Стетсон облизнул губы.
– Одна из семи дочерей твоего бедняги в данный момент находится дома. Ее зовут Диана. Она возглавляет полевую команду оперативниц КИ.
– Кажется, я про нее слышал, – сказал Орн. – Вроде бы миссис Буллон упоминала, что она сейчас дома.
– В общем… одно из натийских шифрованных посланий было адресовано ей.
– Ну и ну! – изумленно выдохнул Орн. – А кто его отправил? Что там говорилось?
Стетсон кашлянул.
– Знаешь, Лью, мы все перепроверяем по базам.
– Еще что нового расскажешь?
– Сообщение было написано от руки и подписано МОС.
Наконец, не дождавшись продолжения, Орн спросил:
– И вы знаете кто это – МОС?
– Наша проверка выдала нам один результат на «МОС» в стандартной переписке с родственными контактами. Мы проверили оригинал. Почерк совпадает. Имя – Мадрена Орн Стэндиш.
Орн замер.
– Мадди? – Он медленно повернулся к Стетсону. – Так вот что тебя гложет.

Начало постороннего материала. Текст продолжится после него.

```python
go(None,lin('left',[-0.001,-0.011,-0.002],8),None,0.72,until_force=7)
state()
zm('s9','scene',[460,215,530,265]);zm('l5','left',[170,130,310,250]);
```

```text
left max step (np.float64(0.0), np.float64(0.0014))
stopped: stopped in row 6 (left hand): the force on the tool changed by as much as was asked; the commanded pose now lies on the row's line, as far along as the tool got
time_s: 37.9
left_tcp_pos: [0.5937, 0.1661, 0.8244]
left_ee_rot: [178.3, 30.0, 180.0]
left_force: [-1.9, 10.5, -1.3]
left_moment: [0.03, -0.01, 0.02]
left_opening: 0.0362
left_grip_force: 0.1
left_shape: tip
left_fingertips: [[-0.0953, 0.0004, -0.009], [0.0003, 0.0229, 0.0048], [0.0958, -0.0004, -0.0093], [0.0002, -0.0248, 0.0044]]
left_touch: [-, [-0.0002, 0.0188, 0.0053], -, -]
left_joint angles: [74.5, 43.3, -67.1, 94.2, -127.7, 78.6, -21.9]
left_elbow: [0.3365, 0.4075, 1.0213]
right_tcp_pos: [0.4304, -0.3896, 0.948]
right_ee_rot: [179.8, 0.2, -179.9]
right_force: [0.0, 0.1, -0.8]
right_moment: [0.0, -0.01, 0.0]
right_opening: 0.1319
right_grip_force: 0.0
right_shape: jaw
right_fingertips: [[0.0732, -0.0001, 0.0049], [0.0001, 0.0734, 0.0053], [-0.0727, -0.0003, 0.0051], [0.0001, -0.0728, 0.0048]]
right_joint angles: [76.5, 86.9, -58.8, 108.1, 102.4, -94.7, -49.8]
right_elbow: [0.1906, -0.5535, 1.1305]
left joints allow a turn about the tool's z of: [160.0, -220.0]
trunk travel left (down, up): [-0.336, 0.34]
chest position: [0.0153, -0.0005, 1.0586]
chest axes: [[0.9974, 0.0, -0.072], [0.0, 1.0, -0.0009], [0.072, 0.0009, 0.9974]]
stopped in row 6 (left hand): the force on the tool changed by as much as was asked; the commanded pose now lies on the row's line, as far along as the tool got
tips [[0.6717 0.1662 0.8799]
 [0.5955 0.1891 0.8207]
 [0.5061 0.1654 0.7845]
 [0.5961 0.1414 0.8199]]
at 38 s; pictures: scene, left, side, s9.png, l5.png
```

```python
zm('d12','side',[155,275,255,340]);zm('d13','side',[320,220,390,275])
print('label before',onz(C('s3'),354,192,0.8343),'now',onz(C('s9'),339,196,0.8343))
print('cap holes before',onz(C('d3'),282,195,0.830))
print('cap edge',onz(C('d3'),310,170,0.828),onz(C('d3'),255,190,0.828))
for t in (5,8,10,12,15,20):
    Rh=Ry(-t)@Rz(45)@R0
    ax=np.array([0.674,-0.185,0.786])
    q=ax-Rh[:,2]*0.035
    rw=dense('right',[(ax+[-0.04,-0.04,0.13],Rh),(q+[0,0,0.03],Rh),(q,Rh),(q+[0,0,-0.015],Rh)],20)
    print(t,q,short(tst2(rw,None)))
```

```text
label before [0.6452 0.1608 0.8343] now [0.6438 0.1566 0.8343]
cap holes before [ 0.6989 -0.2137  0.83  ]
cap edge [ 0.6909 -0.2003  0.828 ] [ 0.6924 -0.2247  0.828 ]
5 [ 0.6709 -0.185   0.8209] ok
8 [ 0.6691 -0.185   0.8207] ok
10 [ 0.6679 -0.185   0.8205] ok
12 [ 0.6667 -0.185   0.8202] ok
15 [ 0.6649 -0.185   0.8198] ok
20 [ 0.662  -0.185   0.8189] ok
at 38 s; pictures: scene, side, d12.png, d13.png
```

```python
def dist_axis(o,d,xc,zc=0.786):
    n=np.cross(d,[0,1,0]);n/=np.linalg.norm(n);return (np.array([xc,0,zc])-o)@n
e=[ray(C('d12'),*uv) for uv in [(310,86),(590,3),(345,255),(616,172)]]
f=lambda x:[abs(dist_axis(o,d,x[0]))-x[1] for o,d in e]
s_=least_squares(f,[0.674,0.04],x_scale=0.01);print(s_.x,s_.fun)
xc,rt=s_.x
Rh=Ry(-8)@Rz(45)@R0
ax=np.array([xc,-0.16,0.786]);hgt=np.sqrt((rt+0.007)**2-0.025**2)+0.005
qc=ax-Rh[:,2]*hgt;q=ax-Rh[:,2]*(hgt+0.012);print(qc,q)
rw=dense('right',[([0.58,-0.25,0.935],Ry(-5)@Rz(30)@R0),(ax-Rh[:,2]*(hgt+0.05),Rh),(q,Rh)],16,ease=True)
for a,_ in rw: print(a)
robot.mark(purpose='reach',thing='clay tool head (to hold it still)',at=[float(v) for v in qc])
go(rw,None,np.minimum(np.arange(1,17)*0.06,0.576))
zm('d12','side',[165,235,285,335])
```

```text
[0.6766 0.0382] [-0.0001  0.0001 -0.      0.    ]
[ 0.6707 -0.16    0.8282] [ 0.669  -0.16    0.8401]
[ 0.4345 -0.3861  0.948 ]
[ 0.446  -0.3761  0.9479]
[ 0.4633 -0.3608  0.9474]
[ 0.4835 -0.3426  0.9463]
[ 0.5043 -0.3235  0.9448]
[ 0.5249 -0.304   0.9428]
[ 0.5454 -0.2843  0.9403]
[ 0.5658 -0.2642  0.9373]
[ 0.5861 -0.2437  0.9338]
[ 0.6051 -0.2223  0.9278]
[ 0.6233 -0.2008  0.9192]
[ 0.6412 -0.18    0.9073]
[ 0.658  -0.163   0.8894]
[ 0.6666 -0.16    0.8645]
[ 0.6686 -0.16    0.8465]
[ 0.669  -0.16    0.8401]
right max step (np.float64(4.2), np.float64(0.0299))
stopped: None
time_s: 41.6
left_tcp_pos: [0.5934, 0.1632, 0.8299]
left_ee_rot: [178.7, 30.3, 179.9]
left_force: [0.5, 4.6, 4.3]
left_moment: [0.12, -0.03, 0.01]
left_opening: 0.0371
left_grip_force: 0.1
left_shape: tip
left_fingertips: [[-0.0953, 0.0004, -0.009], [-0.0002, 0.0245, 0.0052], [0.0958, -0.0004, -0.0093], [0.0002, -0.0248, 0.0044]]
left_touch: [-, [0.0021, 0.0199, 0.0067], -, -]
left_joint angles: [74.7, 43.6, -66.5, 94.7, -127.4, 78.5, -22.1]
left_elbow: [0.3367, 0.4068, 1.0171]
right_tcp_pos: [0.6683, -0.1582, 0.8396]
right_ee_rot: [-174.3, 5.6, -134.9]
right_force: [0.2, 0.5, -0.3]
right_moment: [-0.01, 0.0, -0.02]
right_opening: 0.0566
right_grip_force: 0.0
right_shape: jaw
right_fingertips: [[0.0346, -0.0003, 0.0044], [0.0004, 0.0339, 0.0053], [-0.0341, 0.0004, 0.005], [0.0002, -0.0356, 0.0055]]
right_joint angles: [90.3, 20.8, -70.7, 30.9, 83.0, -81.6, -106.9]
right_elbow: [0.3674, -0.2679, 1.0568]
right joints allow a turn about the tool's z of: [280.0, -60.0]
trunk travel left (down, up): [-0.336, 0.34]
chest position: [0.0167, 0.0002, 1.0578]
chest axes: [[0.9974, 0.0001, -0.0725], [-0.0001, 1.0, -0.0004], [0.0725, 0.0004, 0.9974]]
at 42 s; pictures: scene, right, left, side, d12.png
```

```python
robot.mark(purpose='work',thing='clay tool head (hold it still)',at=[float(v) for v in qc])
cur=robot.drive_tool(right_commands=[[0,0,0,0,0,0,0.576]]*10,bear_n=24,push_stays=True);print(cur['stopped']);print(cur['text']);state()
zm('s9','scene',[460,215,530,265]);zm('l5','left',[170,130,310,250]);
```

– Мы знаем наверняка, что ты не бывал дома с семнадцати лет, – сказал Стетсон. – У нас есть сведения о каждом значимом отрезке твоей жизни. Мы уверены, что твоя совесть чиста. Вопрос в том…
– Позволь мне, – перебил Орн. – Вопрос в том, сдам ли я собственную сестру, если до этого дойдет?
Стетсон, не отвечая, внимательно смотрел на него, и Орн заметил, что тот прятался теперь за маской старшего офицера КИ. Одна рука его лежала в кармане формы. Что скрывалось в этом кармане? Передатчик? Оружие?
– Понятно, – сказал Орн. – Я помню присягу и знаю свой долг: моя работа – следить, чтобы у нас не случилось новой заварухи, подобной Рубежным войнам. Но Мадди точно замешана?